Fluorescence in situ hybridization (FISH) assay

FISH probes were directly labeled with Fluorescent In Situ Hybridization Kit (Genepharma, Shanghai, China) according to the manufacturer’s instructions. The probes were designed and synthesized by Genepharma (Shanghai, China). Sections were added with Proteinase K and incubated at 37 °C for 20 min. Then, each tissue section was washed with 2× SSC wash buffer at room temperature for three times and rehydrated through an alcohol gradient of 2 min each (70%, 80%, 90%, and 100% alcohol). Next, 100 μL of prewarmed denaturation solution was applied to the sample and incubated for 8 min at 78 °C and then the section was rehydrated through an alcohol gradient again. After that, the tissue was incubated with the Shh FISH probe (5′-AATCGTTCGGAGTTTCTTGTGACAGGTGCCAATGTGGTAGAGCATGTCCACTGCTCGACCCTC-3′) at 37 °C for 12 h. These sections were washed with a prewarmed 2× SSC wash buffer for 15 min. After washing with PBS for 10 min, the sections were observed by fluorescence microscope (Leica Microsystems, Germany).

NAD+ measurement

For NAD+ measurements, young/old SCs were resuspended and lysed with 200 μL NAD+/NADH extract buffer and centrifuged at 12 000 × g for 10 min on ice. The supernatant was collected to measure NAD+ using NAD+/NADH assay kit (Beyotime, China). NAD+ value was determined by calculating the value of total NAD+ and NADH (NAD+ = total NAD+−NADH).
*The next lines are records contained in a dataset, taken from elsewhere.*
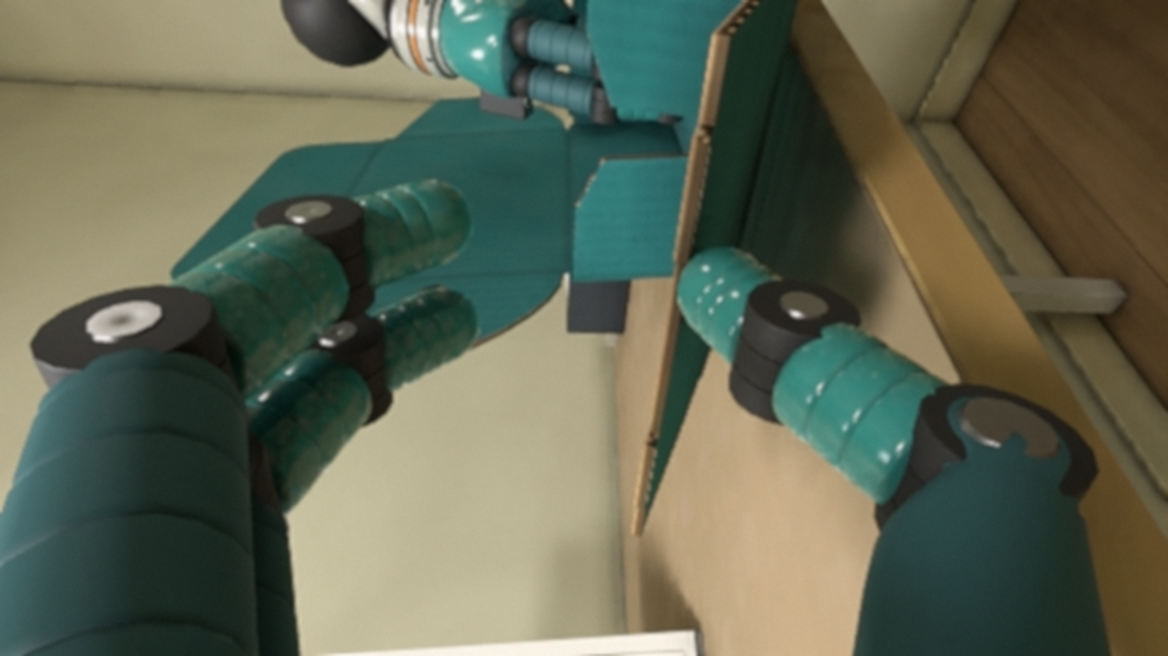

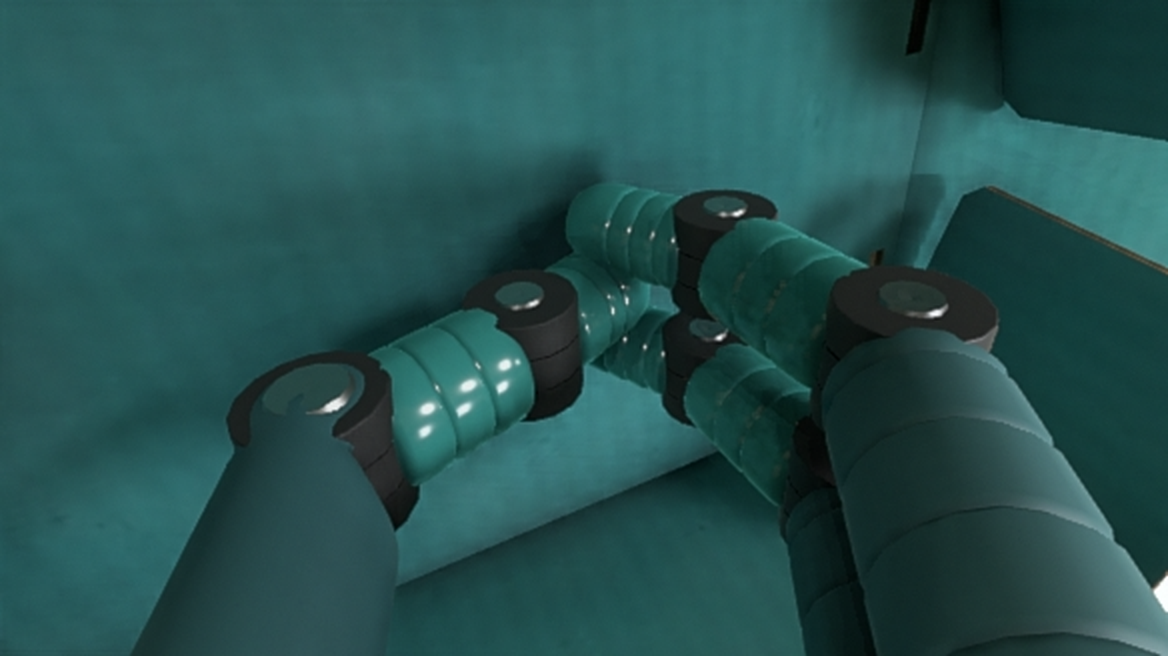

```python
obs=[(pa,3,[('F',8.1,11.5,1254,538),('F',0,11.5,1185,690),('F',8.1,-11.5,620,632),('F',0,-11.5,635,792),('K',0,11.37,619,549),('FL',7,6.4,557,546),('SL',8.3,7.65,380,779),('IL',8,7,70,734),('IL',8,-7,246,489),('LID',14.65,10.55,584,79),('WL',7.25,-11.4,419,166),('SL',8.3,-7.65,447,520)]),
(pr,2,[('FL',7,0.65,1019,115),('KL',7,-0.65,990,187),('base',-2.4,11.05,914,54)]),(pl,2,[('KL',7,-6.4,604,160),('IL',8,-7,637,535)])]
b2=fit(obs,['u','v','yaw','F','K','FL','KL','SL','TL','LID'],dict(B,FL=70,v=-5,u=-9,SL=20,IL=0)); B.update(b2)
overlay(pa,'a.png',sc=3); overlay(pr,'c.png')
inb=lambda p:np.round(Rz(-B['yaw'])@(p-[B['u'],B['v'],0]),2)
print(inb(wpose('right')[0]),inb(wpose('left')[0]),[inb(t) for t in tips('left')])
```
Osteogenic differentiation assay

For the induction of osteogenic differentiation, an initial cell seeding of 5 × 104 cells purified from mandible of Plp1-creERT2; tdTomato mice by FACS were performed in 48-well plates. The cells were incubated in growth medium, either with Shh (at concentrations of 100 or 200 ng/mL) or a corresponding vehicle control, over a period of 5 days. Subsequently, the growth medium was replaced with osteogenic medium (comprising DMEM/F12 with 10% FBS) supplemented with dexamethasone (at a concentration of 10−8 mol/L), ascorbic acid (at 0.2 mmol/L), and β-glycerolphosphate (at 10 mmol/L) for a total of 21 days, with medium refreshment occurring every 3 days. Following this incubation period, the cells were washed twice with PBS, fixed with 3.7% formaldehyde for 5 min, and subjected to both Alizarin Red staining. Precipitates obtained from three independent ARS assays were dissolved in 10% cetylpyridinium chloride, and their absorbance was measured at a wavelength of 545 nm.

Statistical analysis

All presented results are expressed as the mean ± standard deviation (SD) and are derived from a minimum of three independent experiments. Throughout the analysis period, the identifying information for each sample was securely sealed to prevent bias, and every data point underwent a rigorous verification process, involving independent checks by two examiners. Statistical analyses were performed using GraphPad Prism 8 software. For comparisons between two groups, statistical significance was evaluated through a two-tailed unpaired Student’s t-test. When comparing differences among more than two groups, a one-way analysis of variance was applied, followed by Tukey’s post hoc test for pairwise comparisons. P values of less than 0.05 were considered significant.